Hervorzuheben ist hier der Prokurist Huhne, der, wie die Dokumente zu erkennen geben, versucht hat, die Ausschaltung von jüdischen  Handelsvertretern hinauszuzögern oder zu hintertreiben. Gleichen Mut hat er nach der Enteignung 1947 gegenüber der Sowjetischen Militärsadministration bewiesen. Grundlegendes konnte er gegenüber den übermächtigen Systemen allerdings nichts erreichen.
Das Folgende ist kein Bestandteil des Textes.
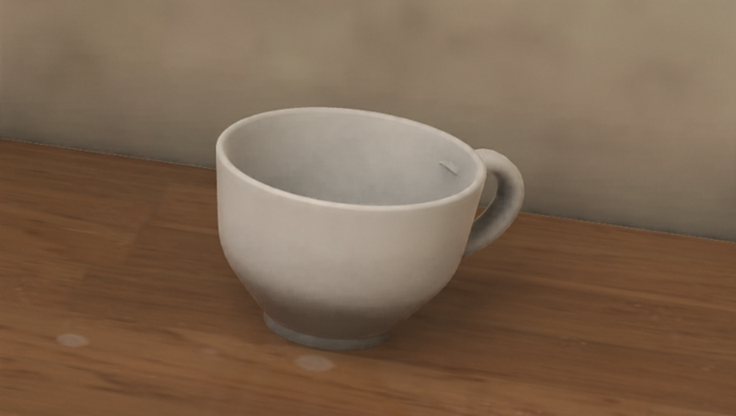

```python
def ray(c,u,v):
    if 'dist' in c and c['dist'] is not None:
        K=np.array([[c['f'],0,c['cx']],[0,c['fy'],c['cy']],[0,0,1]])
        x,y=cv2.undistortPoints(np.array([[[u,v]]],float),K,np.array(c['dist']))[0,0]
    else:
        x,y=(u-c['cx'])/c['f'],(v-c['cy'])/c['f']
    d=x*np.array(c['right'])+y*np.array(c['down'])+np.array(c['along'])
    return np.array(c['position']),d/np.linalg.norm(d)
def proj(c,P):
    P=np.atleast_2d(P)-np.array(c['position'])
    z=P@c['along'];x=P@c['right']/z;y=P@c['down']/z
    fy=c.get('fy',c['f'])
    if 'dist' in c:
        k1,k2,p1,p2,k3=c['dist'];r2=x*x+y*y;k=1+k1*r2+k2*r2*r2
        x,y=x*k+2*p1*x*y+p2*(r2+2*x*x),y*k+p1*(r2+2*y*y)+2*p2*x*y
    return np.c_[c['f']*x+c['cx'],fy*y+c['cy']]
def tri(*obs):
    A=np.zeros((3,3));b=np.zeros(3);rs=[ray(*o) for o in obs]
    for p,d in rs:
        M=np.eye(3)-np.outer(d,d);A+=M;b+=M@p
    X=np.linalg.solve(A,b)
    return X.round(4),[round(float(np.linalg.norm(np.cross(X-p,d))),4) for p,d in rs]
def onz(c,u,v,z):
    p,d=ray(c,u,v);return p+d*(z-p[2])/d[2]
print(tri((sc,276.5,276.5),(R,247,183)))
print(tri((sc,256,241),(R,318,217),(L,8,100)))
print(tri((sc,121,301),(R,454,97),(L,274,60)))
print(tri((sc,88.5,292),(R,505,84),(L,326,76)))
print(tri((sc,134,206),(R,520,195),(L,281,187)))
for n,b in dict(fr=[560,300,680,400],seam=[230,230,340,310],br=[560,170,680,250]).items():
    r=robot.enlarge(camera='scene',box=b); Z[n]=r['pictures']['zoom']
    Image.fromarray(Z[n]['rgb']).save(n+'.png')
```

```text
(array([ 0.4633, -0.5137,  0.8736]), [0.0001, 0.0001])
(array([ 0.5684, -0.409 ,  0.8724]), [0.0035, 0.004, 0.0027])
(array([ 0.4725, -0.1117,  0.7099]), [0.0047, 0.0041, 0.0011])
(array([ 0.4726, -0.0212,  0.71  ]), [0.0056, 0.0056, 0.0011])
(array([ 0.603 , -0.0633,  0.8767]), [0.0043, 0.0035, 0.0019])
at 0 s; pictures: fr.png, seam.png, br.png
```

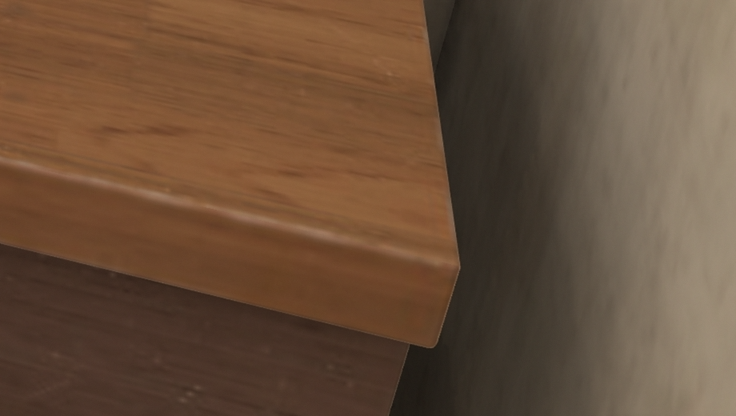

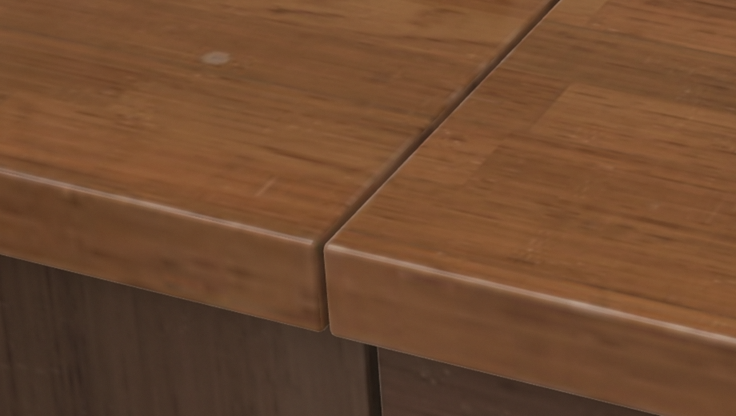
Im letzten Raum der Ausstellung und im oberen Treppenhaus sind Überreste der wertvollen Schulenburg´schen Bibliothek, Einbände von Otto Dorfner, dem Bauhausbuchbinder, teilweise nach Entwürfen von Thilo Schoder, der auch den Erweiterungsbau der Schulenburg´schen Fabrik entworfen hat. Es folgen Ölstudien zu einem Auftragswerk des Weimarer Malers Heinrich Linzen für die Schulenburg´sche Fabrik, ein seltener Grafikzyklus, der sich auch im Besitz von Paul Schulenburg befand. Eine Besprechung der Brunnenfigur „Die Kauernde“ von Richard Engelmann durch den Direktor der Berliner Museen Wilhelm von Bode, eine Auflistung des Schulenburg´schen Kunstbesitzes und noch einmal Garderobe der 30iger Jahre aus dem Besitz von Gunhilde Staiger, geb. Schulenburg beenden die Ausstellung, die in Verbindung mit den historischen Haupträumen, sowie der unteren und oberen Diele des Hauses Schulenburg konzipiert wurde.

„100 Jahre Haus Schulenburg“ soll nicht nur Besinnung an wirtschaftlichen Erfolg und europäische Kultur in Gera sein, sondern auch ein Ansporn, diese Traditionen fortzusetzen.